Key Differences Between Solutions

1. Time Complexity:

   • Brute Force: O(n² * k * log k) - For each element, we process all previous elements and maintain a heap
   • Heap + Prefix Sum: O(n * log k) - We process each element only once and maintain a single heap

2. Space Complexity:

   • Brute Force: O(k) for each iteration, creating new heaps
   • Heap + Prefix Sum: O(n) for storing the map and O(k) for the single heap

3. Processing Approach:

   • Brute Force: For each element, we create a new heap and process all previous elements
   • Heap + Prefix Sum: We maintain a single heap and process elements in order, reusing the sum

Why the Second Solution Works Better

1. Single Pass Processing:

   • Instead of creating a new heap for each element, we maintain a single heap
   • We process elements in sorted order, which allows us to reuse the sum from previous calculations

2. Efficient Sum Maintenance:

   • We keep track of the running sum using a single variable
   • When the heap size exceeds k, we remove the smallest element and subtract it from the sum
   • This avoids recalculating the sum for each element

3. Smart Index Tracking:

   • We use a map to store the sum for each index
   • This allows us to process elements in sorted order but maintain the original order in the result

4. Early Break Condition:

   • The solution uses if (value <= value2) break to stop processing when we encounter a larger value
   • This optimization prevents unnecessary processing of elements that won't contribute to the sum

The second solution is more efficient because it eliminates redundant calculations and reuses the work done for previous elements, making it suitable for larger input sizes.

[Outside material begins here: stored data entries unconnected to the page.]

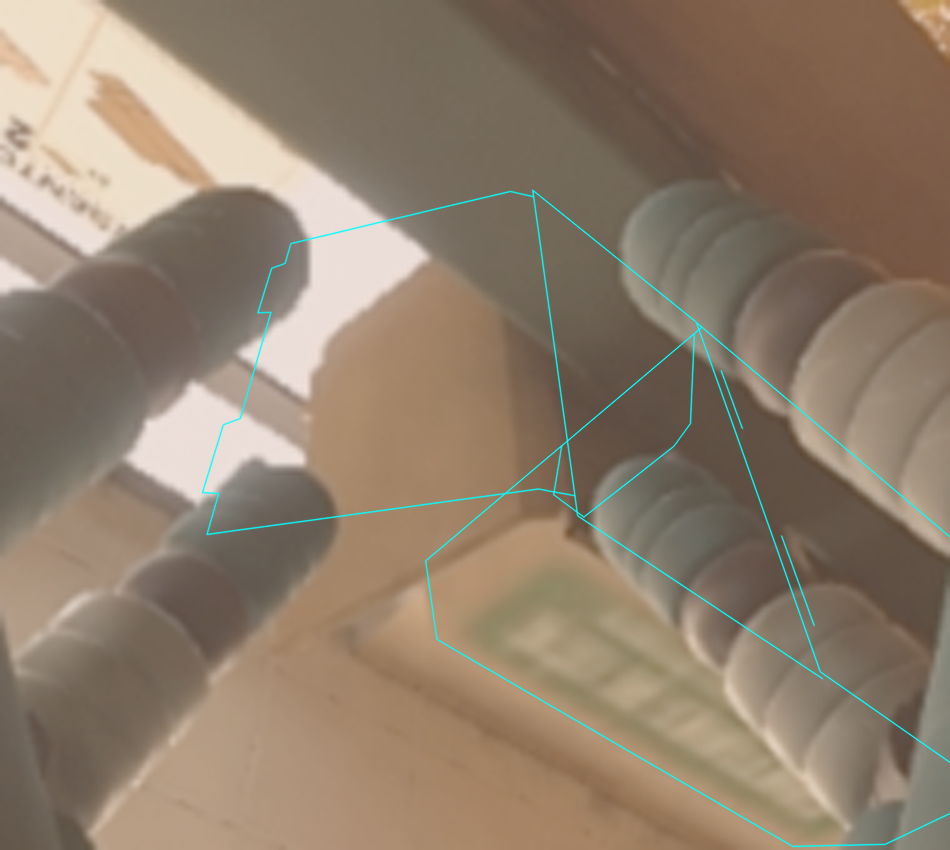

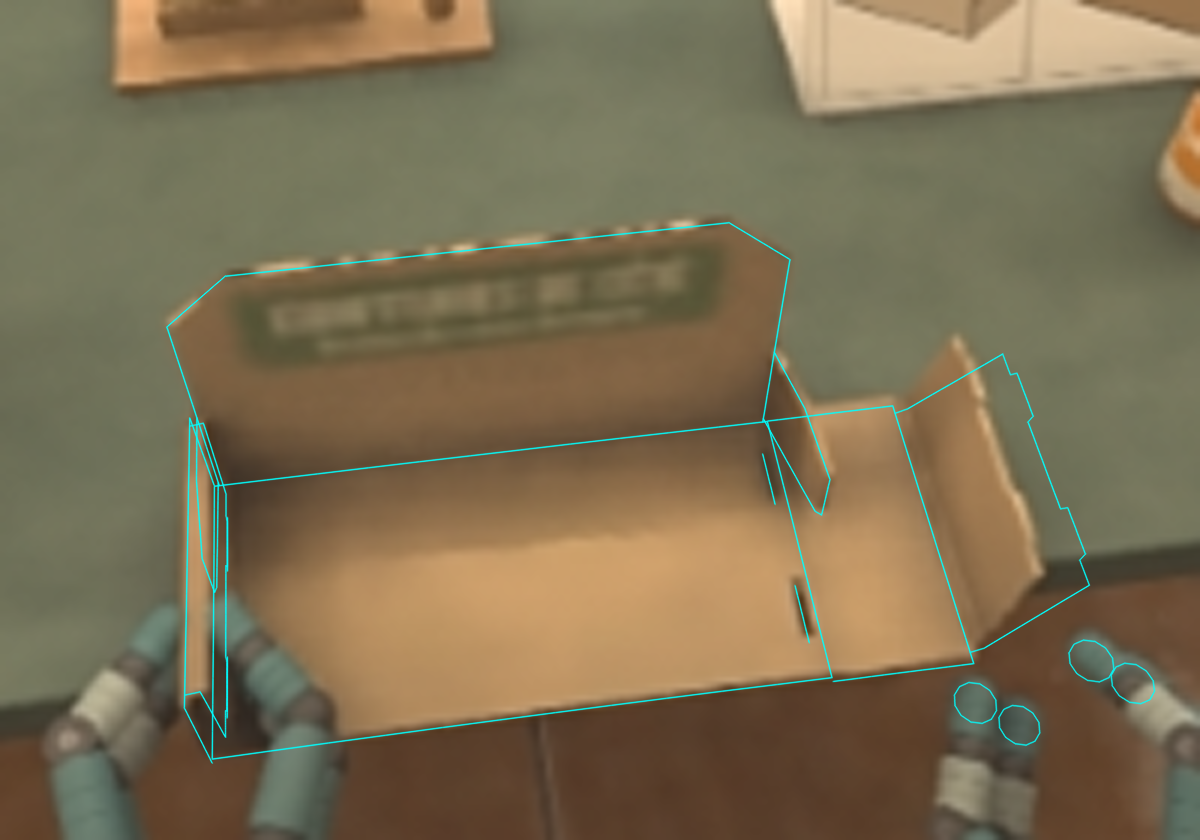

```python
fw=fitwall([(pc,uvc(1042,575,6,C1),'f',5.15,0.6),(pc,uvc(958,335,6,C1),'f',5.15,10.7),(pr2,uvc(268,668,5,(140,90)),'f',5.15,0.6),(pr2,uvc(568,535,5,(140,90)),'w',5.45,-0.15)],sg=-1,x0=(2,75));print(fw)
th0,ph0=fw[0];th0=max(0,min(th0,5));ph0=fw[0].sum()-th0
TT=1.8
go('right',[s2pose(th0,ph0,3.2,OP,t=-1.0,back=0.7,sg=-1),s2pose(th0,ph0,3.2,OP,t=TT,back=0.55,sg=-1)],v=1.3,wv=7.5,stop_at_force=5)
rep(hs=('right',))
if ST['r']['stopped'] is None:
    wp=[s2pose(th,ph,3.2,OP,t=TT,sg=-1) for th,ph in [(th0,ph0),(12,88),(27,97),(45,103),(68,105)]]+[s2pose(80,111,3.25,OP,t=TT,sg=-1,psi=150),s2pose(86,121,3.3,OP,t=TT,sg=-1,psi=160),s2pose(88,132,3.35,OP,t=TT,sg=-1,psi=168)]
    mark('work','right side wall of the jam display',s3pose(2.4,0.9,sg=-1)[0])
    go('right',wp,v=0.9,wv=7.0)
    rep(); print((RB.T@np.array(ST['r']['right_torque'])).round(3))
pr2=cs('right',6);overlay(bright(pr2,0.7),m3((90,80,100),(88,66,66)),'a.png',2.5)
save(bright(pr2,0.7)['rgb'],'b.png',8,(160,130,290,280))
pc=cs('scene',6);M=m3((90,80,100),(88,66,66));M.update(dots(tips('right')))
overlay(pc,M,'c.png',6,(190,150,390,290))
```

Key Intuitions and Observations

1. Redundant Calculations:

   • In the brute force solution, we were recalculating the same sums multiple times
   • For each element i, we were processing all previous elements (0 to i-1) again
   • This led to O(n²) complexity as we were doing the same work repeatedly

2. Order Matters:

   • We noticed that if we process elements in sorted order of nums1, we can maintain a single heap
   • When we process a new element, we only need to consider elements that are smaller than the current value
   • This is why we sort the valueIndex array by nums1 values

3. Running Sum Pattern:

   • Instead of recalculating the sum for each element, we can maintain a running sum
   • When we add a new element to the heap, we add its value to the sum
   • When we remove an element (if heap size > k), we subtract its value from the sum
   • This gives us O(1) sum updates instead of O(k) recalculations

4. State Reuse:

   • The key insight was that we don't need to create a new heap for each element
   • The state (heap and sum) from processing previous elements can be reused
   • We just need to maintain the k largest elements from nums2 that correspond to smaller nums1 values

5. Early Termination:

   • We observed that once we encounter a nums1 value that's greater than or equal to the current value, we can stop processing
   • This is because those elements won't contribute to the sum for the current element
   • This optimization is implemented in the if (value <= value2) break condition

These observations led to the transformation from a brute force approach to an efficient solution that processes each element only once while maintaining the correct order of results.